Many people associate workplace one-on-one meetings with criticism from managers and grievances from employees. This may be true in some organizations, but smart companies use regularly scheduled one-on-ones to build trust and rapport between management and employees. With workforce management systems automating many office operations, it’s more important than ever for managers to schedule time for individual check-in meetings with their direct reports.
Meeting in Real Life
In today’s digital workplace, most communication takes place via email, text, and phone, while workforce management systems handle attendance, scheduling, and other routine tasks. This makes face-to-face contact between managers and their teams more important than ever. This is especially true if team members are in another location. According to a survey of 15,000 professionals conducted by Reclaim, about 85 percent of one-on-one meetings were remote in 2020 and 2021. That trend may continue as more organizations adopt a remote or hybrid work model.
One-on-one meetings are so valuable because they allow managers and team members to communicate frequently and openly, leading to increased transparency. They are a place for respectful mutual feedback that makes everyone feel more engaged at work.

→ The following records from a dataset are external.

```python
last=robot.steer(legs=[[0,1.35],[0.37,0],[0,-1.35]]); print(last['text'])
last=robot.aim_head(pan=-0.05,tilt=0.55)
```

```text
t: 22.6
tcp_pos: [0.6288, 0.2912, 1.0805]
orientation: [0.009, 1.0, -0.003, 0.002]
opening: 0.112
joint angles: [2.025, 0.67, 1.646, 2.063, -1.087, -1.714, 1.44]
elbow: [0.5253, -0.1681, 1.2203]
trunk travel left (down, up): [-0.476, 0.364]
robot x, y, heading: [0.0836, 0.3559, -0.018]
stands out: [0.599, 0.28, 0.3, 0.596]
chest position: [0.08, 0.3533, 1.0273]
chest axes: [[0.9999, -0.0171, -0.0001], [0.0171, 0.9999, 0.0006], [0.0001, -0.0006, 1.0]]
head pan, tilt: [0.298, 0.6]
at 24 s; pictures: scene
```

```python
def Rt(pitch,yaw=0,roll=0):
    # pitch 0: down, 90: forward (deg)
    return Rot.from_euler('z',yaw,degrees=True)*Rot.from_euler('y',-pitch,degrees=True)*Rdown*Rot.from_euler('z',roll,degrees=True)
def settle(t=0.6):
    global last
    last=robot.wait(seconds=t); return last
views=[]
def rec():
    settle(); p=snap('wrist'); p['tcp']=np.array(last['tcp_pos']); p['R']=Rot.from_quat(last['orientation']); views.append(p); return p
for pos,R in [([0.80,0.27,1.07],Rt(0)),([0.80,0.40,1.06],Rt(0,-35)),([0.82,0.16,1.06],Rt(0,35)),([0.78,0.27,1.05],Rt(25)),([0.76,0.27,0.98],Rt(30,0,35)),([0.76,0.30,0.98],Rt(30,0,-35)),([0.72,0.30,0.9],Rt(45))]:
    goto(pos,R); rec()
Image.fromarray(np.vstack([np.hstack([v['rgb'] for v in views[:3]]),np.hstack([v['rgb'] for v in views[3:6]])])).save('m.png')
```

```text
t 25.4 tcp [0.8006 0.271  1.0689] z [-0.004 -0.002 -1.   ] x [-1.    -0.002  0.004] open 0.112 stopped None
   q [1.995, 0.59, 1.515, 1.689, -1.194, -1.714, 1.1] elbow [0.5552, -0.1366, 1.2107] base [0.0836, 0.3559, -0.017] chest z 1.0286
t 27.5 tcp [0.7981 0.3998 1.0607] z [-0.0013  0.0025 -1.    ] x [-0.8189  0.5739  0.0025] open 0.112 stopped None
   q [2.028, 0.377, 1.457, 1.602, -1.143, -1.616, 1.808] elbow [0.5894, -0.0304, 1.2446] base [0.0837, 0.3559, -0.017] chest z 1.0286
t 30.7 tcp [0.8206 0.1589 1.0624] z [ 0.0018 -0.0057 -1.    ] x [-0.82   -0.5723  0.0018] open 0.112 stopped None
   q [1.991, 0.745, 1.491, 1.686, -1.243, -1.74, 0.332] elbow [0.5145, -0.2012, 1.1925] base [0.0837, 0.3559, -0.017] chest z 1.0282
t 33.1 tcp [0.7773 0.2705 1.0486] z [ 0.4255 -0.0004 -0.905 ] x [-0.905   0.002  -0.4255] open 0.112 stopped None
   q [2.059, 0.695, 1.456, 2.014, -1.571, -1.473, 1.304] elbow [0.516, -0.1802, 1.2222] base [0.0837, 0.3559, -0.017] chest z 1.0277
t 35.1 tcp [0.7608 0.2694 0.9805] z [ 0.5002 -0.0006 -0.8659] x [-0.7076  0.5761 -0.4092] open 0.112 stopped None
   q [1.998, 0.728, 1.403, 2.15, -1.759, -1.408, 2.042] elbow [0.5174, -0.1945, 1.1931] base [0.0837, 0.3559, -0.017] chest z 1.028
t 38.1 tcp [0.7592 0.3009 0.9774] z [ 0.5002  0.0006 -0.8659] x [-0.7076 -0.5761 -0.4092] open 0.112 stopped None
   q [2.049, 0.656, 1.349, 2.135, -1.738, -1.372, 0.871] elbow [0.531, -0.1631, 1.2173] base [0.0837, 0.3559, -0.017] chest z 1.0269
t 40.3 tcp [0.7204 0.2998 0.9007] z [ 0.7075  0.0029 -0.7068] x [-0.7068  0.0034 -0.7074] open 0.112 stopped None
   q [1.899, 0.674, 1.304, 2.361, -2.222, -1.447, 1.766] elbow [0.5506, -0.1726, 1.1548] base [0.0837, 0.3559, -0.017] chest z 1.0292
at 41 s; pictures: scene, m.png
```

According to Elizabeth Grace Saunders, author of How to Invest Your Time Like Money, “One-on-ones are one of the most important productivity tools you have as a manager. They are where you can ask strategic questions such as, are we focused on the right things? And from a rapport point of view, they are how you show employees that you value them and care about them.”
Give One-on-Ones Your Full Attention
One-on-one meetings should be more than check-the-box exercises. Although managers and team members should prepare for one-on-one meetings, the primary responsibility for guiding the meeting is with the manager. Sending a short agenda beforehand will help the team member feel relaxed. During the meeting, avoid interruptions and distractions. Focus on the person you’re meeting with and try to get as much out of the meeting as possible.
The Structure of One-on-One Meetings
There is no standard way to conduct a one-on-one meeting between a manager and a direct report. These are some agenda items you might include:
- Exchanging ideas and information
- Rewarding good performance
- Providing constructive feedback
- Addressing issues and obstructions
- Planning career development
- Discussing growth opportunities
- Sharing personal information like hobbies and vacation destinations to build rapport
A one-on-one meeting should be more than an employee progress report. Workforce management software can gather that information for discussion in a team meeting. This leaves time in the one-on-one for discussions that strengthen the bond between manager and employee.
How Often to Schedule One-on-Ones
The size of a manager’s team and a team’s collective workload will often determine the frequency of one-on-one meetings. Weekly meetings are great but may not be possible with a large team or tight schedule. Bi-weekly or monthly meetings are a better choice for some teams.
After agreeing on a meeting schedule, it’s important for both parties to make time for the one-on-one and give it a priority. Managers should avoid canceling since it can send the message that the meeting isn’t as important as daily tasks.
Benefits of One-on-One Meetings
Regular one-on-one meetings help build workplace relationships that are based on trust and shared goals. When a good relationship already exists between two people, it can be easier to give and receive constructive criticism. Managers who give challenging feedback for the first time during a performance should expect to be met with hostility or hurt feelings. With earlier feedback given in a less formal setting, there’s time for improvement before the review.
Two-way feedback means managers listen to complaints and suggestions with an open mind. Team members who feel they can discuss their concerns without fear of retribution are more likely to stay engaged and satisfied with their jobs, especially when they know they can trust their manager to follow through on promises made in one-on-one discussions.